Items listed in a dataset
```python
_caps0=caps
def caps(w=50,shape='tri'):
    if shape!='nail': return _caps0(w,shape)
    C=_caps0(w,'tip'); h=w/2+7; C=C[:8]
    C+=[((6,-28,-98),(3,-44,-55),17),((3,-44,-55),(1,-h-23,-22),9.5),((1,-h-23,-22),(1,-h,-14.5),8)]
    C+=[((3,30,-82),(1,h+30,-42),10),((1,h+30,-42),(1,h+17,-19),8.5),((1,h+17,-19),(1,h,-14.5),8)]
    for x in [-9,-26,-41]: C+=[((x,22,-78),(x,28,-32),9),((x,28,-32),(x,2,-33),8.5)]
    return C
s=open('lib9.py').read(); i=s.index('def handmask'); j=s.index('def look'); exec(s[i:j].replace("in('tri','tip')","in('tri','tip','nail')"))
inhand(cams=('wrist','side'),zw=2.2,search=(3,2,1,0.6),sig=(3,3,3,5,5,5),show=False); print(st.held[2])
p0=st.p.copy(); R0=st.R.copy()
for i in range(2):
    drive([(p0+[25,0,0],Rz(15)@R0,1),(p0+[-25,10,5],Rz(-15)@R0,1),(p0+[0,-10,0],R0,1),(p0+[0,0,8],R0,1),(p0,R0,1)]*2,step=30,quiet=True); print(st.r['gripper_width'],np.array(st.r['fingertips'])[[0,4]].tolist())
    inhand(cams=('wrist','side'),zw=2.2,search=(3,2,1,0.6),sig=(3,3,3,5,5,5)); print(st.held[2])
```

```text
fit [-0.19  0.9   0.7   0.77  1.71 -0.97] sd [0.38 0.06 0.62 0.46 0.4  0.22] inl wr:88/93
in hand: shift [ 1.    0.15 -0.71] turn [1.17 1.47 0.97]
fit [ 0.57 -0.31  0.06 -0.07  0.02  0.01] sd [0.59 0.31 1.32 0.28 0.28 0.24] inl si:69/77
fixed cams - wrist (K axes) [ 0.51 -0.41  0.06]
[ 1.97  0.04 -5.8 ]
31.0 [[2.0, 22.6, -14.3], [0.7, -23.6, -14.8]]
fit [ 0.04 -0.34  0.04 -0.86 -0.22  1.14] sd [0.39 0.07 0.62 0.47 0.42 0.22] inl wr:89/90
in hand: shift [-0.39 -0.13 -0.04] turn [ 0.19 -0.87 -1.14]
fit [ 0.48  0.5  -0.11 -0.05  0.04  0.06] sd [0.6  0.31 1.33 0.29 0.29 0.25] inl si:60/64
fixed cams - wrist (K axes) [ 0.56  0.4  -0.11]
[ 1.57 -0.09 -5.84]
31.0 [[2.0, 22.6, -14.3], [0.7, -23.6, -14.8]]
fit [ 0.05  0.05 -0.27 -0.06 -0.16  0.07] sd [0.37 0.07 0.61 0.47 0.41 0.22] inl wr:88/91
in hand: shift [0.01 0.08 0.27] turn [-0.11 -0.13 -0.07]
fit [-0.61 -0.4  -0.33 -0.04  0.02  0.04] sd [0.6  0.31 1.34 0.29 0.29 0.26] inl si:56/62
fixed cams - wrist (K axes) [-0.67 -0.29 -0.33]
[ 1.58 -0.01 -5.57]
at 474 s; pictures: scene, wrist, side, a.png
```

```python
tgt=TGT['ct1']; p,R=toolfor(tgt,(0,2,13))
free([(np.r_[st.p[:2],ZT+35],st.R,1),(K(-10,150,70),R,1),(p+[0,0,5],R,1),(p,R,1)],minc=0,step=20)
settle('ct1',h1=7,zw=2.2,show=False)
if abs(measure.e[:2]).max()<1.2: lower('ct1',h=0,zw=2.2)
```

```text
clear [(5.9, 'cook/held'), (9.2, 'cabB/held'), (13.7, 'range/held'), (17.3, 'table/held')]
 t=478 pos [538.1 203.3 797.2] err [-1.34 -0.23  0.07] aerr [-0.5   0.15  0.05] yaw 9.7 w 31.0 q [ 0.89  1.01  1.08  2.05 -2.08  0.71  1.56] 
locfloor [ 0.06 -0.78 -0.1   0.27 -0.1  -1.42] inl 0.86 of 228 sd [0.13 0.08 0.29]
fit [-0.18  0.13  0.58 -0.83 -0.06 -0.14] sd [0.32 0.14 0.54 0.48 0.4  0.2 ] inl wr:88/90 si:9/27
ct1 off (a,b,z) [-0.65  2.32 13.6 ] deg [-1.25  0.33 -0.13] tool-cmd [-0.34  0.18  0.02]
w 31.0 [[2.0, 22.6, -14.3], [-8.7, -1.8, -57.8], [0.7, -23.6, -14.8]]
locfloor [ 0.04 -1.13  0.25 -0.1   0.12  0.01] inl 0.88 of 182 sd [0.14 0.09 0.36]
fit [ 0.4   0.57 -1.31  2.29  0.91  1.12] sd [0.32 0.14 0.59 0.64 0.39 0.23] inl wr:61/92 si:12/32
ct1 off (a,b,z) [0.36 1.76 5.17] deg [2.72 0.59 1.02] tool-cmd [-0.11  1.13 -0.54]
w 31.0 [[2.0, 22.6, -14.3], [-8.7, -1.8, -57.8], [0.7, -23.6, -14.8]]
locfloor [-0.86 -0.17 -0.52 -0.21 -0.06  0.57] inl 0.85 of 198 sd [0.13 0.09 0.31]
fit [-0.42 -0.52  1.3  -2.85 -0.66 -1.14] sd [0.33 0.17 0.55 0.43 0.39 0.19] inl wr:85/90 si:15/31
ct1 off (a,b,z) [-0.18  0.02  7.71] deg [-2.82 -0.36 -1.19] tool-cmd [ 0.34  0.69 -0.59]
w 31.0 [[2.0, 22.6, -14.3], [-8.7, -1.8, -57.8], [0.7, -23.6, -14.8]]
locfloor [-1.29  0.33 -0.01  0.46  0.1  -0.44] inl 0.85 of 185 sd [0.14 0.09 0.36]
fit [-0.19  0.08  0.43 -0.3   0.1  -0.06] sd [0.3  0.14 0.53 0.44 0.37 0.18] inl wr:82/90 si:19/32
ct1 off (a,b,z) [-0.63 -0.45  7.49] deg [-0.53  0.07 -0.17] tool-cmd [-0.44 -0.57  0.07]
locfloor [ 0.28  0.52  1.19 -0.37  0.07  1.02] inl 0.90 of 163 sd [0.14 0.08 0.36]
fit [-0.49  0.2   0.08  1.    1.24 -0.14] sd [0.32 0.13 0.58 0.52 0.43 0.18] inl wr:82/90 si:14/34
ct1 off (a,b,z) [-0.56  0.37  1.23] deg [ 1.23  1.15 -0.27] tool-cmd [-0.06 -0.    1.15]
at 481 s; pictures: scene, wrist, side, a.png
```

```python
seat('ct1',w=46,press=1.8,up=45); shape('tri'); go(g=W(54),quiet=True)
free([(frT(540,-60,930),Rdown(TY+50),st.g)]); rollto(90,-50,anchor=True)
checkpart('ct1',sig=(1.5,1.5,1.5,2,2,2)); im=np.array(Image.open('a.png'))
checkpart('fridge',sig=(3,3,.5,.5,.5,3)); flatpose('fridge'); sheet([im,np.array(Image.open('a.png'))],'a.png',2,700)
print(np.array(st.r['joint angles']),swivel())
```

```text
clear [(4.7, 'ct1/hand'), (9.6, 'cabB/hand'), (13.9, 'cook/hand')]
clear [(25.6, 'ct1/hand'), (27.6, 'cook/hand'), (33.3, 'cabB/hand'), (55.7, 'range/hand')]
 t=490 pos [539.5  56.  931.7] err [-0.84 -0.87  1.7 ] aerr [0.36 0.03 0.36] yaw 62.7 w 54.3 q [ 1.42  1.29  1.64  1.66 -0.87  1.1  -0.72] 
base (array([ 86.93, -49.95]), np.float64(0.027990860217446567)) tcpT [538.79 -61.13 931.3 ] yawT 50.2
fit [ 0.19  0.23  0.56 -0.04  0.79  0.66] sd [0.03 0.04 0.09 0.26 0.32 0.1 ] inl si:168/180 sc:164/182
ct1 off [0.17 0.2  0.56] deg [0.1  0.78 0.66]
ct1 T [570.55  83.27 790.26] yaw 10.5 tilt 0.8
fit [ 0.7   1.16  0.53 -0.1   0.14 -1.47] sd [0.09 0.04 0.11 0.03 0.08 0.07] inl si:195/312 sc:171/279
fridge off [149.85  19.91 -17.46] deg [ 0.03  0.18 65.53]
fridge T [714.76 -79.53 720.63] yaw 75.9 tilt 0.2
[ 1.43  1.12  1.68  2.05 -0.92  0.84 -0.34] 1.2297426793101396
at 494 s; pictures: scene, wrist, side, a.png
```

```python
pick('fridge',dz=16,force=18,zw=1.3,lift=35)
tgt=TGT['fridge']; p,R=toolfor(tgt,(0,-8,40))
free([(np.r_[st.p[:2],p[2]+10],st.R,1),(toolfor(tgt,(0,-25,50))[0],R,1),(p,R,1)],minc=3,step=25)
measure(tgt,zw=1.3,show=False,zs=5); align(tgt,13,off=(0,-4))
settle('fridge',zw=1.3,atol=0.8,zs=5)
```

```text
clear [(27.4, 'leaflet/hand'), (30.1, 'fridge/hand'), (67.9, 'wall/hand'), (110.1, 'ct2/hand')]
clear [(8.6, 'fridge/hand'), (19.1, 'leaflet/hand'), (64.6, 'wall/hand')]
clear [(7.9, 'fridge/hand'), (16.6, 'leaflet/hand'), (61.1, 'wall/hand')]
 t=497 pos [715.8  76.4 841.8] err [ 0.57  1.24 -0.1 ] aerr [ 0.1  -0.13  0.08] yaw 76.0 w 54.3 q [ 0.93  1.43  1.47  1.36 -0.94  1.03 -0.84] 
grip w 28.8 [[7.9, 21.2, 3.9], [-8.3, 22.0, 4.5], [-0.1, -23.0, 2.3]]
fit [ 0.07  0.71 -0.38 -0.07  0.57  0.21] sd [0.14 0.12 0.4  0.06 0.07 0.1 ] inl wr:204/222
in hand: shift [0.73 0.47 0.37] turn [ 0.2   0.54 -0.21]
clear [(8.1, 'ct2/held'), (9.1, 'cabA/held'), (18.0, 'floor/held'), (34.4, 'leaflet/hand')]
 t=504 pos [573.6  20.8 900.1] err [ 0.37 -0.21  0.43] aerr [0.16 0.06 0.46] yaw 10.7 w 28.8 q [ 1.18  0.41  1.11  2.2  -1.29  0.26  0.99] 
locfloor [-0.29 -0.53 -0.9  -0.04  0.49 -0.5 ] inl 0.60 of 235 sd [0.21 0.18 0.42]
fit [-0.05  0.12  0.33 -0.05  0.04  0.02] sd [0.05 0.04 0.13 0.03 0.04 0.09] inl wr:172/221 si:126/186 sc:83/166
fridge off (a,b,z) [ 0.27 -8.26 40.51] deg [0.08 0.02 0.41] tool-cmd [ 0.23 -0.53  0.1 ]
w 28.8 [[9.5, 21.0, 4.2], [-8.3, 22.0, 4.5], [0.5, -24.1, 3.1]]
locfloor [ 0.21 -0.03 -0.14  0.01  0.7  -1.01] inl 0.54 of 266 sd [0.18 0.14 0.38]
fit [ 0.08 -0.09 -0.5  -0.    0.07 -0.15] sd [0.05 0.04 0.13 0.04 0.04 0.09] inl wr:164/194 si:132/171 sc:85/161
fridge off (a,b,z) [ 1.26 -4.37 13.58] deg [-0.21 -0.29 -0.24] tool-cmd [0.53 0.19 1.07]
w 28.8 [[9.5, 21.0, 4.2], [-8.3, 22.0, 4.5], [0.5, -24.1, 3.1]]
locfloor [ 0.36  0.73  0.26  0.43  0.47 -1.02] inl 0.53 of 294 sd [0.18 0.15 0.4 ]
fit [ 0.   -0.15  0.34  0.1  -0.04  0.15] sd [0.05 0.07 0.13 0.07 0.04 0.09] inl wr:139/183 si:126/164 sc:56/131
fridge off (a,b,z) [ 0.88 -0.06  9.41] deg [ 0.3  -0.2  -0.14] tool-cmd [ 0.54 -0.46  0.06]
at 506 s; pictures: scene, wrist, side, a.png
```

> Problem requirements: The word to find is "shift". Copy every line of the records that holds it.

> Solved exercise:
in hand: shift [ 1.    0.15 -0.71] turn [1.17 1.47 0.97]
in hand: shift [-0.39 -0.13 -0.04] turn [ 0.19 -0.87 -1.14]
in hand: shift [0.01 0.08 0.27] turn [-0.11 -0.13 -0.07]
in hand: shift [0.73 0.47 0.37] turn [ 0.2   0.54 -0.21]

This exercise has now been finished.